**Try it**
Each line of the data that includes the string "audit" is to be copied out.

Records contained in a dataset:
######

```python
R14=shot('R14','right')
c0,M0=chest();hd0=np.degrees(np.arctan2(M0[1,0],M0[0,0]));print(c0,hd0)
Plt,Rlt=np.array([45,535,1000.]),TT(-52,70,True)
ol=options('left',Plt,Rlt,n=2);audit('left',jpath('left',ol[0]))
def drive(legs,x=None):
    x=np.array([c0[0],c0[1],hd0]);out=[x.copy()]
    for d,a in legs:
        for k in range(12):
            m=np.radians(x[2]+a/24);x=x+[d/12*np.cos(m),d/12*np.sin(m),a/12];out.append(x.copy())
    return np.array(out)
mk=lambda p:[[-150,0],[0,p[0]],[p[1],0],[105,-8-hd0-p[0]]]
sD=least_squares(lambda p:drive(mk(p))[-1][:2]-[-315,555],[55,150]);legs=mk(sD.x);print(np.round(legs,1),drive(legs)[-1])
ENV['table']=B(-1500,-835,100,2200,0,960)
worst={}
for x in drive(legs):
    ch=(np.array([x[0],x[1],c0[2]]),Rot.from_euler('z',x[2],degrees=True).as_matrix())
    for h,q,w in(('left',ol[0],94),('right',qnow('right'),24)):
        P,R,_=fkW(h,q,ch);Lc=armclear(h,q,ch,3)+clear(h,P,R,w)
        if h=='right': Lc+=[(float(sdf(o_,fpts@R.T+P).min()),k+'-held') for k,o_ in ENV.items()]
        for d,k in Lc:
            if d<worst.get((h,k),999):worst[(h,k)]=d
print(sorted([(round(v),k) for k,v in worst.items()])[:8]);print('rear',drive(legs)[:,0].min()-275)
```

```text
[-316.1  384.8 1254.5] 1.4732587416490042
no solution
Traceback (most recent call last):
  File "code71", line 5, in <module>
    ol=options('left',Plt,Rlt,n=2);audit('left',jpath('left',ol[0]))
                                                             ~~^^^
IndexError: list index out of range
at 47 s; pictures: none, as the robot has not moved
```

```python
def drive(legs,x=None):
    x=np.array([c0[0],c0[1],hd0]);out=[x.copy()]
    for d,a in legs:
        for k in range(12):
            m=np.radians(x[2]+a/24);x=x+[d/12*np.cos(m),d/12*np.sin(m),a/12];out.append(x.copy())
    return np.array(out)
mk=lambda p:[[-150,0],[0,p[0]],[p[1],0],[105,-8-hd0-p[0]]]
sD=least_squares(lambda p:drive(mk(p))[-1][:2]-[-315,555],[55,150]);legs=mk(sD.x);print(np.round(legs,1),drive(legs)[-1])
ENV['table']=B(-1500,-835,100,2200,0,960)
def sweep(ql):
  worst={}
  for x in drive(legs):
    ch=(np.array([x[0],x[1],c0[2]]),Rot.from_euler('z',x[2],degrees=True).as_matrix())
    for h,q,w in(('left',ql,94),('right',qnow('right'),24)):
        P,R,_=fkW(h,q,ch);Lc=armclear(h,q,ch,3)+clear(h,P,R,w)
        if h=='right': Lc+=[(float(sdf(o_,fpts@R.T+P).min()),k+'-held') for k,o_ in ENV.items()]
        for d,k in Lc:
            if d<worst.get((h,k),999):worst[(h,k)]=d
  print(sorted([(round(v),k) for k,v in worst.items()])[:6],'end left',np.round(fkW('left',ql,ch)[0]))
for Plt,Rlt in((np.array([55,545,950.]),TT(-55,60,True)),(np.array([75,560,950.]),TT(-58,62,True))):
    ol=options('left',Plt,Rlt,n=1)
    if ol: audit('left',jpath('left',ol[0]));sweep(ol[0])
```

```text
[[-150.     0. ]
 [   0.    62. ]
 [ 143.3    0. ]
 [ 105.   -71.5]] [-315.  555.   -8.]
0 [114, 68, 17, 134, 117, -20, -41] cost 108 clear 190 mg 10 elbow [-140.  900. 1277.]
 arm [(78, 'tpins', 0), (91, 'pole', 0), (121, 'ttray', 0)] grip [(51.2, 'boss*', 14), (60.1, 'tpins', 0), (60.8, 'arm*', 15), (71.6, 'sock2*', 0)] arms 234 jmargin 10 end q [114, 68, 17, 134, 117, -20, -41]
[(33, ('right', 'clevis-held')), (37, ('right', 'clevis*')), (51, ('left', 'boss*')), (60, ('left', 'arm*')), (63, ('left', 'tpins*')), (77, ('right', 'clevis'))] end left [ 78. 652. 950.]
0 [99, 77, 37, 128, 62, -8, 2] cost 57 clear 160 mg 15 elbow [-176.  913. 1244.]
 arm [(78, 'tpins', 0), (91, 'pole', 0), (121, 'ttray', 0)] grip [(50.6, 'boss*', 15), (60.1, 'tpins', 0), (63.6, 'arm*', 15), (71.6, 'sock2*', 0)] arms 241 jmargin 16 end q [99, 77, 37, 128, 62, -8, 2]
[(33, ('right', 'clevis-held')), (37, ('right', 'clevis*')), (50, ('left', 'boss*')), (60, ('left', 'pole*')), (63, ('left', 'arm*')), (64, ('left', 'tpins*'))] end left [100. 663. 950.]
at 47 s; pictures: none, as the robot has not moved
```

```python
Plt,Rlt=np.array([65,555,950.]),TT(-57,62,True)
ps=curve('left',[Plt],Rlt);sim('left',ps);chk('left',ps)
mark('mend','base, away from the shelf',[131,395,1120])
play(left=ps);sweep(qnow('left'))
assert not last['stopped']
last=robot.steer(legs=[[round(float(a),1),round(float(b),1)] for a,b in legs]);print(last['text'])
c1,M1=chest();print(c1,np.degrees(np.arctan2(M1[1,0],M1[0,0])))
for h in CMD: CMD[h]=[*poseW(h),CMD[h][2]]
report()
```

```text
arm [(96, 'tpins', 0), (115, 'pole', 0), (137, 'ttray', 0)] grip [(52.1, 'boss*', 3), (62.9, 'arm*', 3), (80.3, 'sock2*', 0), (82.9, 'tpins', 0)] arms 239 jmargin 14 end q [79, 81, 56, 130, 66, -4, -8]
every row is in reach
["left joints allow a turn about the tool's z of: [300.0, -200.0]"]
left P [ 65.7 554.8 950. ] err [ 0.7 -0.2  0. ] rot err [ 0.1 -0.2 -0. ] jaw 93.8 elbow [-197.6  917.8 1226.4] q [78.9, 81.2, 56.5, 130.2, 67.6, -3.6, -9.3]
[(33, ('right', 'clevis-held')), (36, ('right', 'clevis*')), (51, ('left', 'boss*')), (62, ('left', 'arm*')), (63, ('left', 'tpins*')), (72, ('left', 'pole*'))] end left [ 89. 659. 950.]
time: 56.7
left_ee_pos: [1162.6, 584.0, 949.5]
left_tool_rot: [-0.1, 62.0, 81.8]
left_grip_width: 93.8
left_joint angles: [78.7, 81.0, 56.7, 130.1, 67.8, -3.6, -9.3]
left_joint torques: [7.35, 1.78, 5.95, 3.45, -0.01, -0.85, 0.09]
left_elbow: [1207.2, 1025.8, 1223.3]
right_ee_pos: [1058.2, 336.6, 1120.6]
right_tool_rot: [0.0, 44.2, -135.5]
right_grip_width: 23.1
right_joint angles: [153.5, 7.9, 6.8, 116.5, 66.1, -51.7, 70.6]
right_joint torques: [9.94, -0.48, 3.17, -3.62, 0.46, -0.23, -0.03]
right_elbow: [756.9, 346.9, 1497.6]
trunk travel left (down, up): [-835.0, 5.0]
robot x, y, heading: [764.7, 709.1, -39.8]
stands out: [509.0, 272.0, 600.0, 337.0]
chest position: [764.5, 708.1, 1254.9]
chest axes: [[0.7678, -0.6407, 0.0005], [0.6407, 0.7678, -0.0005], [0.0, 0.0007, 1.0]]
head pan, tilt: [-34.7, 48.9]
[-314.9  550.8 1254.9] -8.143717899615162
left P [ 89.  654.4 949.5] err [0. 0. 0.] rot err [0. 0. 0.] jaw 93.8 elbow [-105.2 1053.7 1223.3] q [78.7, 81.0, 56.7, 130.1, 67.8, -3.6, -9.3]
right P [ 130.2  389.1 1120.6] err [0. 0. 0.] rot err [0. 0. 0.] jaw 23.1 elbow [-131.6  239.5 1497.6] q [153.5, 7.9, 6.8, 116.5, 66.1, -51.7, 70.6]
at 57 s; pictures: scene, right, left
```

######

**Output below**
ol=options('left',Plt,Rlt,n=2);audit('left',jpath('left',ol[0]))
    ol=options('left',Plt,Rlt,n=2);audit('left',jpath('left',ol[0]))
    if ol: audit('left',jpath('left',ol[0]));sweep(ol[0])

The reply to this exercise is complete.